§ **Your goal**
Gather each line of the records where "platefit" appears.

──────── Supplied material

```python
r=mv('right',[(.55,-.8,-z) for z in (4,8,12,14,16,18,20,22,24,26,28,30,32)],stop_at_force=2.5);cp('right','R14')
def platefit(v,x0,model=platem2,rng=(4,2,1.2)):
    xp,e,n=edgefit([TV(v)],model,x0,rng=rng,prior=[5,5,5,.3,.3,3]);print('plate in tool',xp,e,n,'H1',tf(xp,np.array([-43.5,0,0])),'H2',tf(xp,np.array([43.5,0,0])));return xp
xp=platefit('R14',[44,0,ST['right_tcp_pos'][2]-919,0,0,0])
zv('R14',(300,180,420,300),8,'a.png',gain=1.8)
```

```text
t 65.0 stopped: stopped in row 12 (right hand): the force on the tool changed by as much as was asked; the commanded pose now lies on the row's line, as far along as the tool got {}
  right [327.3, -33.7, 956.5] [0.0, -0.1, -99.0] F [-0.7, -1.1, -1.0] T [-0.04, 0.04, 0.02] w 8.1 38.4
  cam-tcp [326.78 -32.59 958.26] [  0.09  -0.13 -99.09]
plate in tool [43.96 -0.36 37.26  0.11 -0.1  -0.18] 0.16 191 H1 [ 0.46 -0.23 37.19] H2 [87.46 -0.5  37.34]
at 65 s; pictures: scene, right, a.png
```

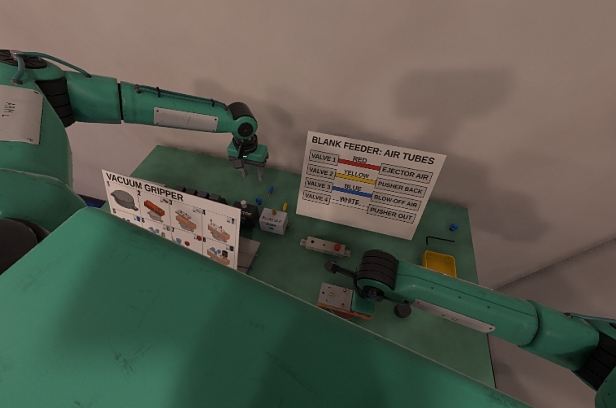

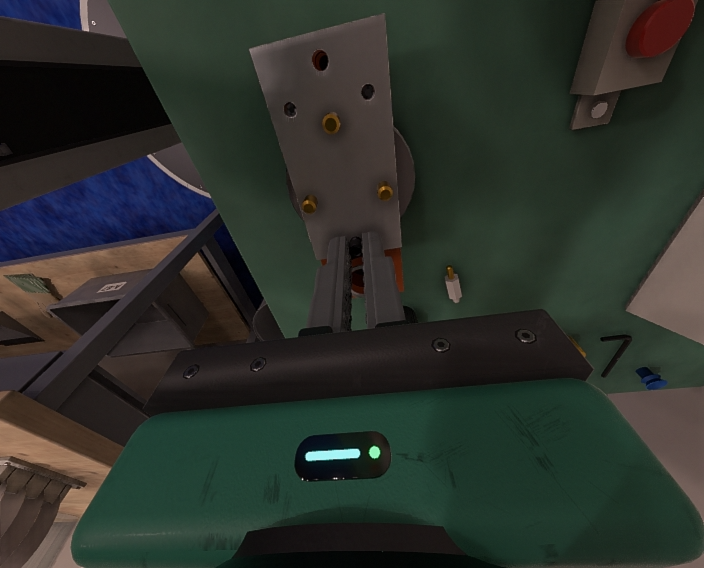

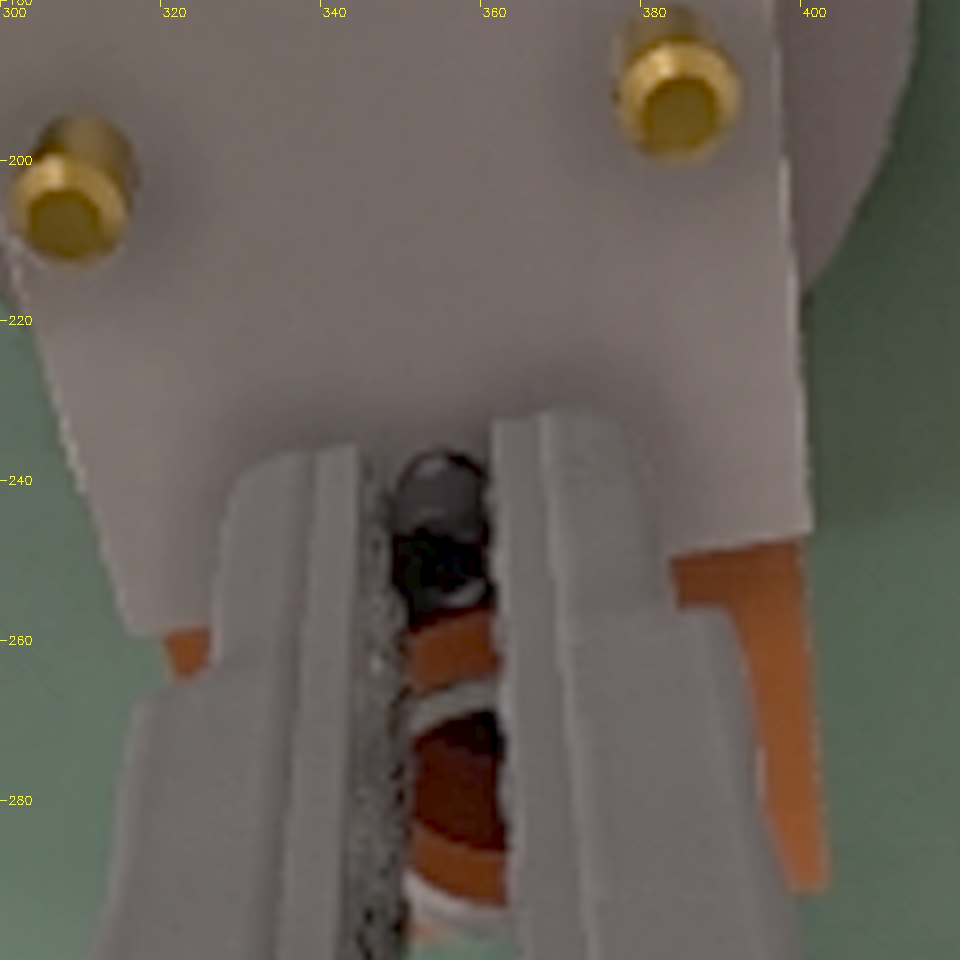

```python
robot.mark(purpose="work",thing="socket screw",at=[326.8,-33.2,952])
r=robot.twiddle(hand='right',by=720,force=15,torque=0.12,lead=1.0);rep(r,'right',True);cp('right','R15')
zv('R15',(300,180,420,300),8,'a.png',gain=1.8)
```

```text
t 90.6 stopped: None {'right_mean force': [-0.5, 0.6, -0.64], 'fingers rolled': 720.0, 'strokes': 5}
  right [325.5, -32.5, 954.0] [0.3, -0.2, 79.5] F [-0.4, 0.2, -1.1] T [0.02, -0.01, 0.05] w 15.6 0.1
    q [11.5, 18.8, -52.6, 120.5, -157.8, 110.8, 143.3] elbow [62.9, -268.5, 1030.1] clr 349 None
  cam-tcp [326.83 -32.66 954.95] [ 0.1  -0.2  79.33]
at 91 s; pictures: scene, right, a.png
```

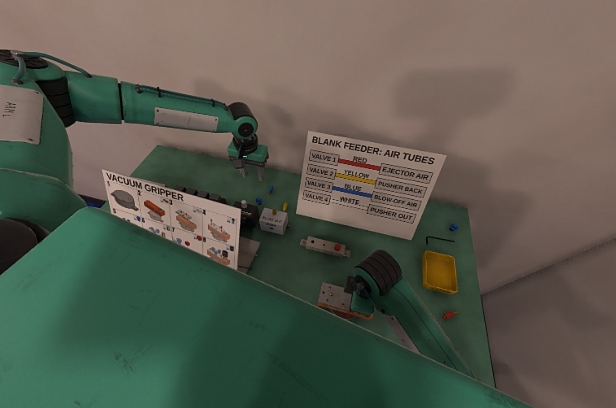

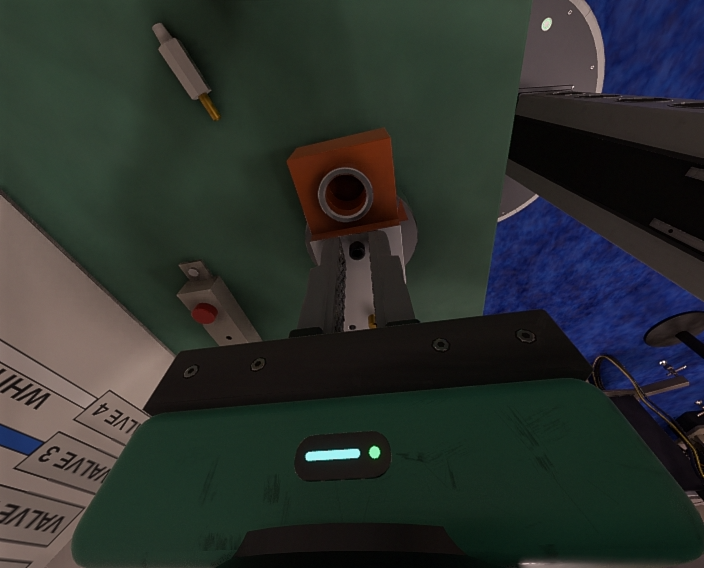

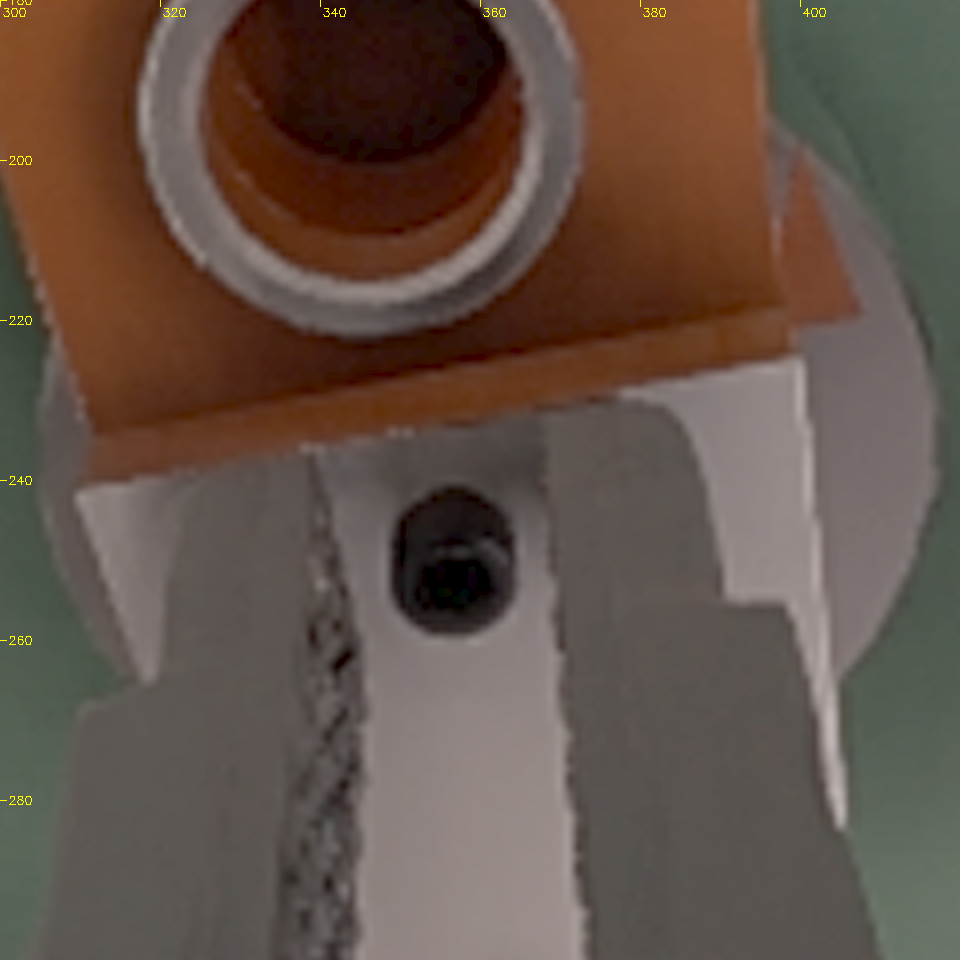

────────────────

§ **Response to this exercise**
def platefit(v,x0,model=platem2,rng=(4,2,1.2)):
xp=platefit('R14',[44,0,ST['right_tcp_pos'][2]-919,0,0,0])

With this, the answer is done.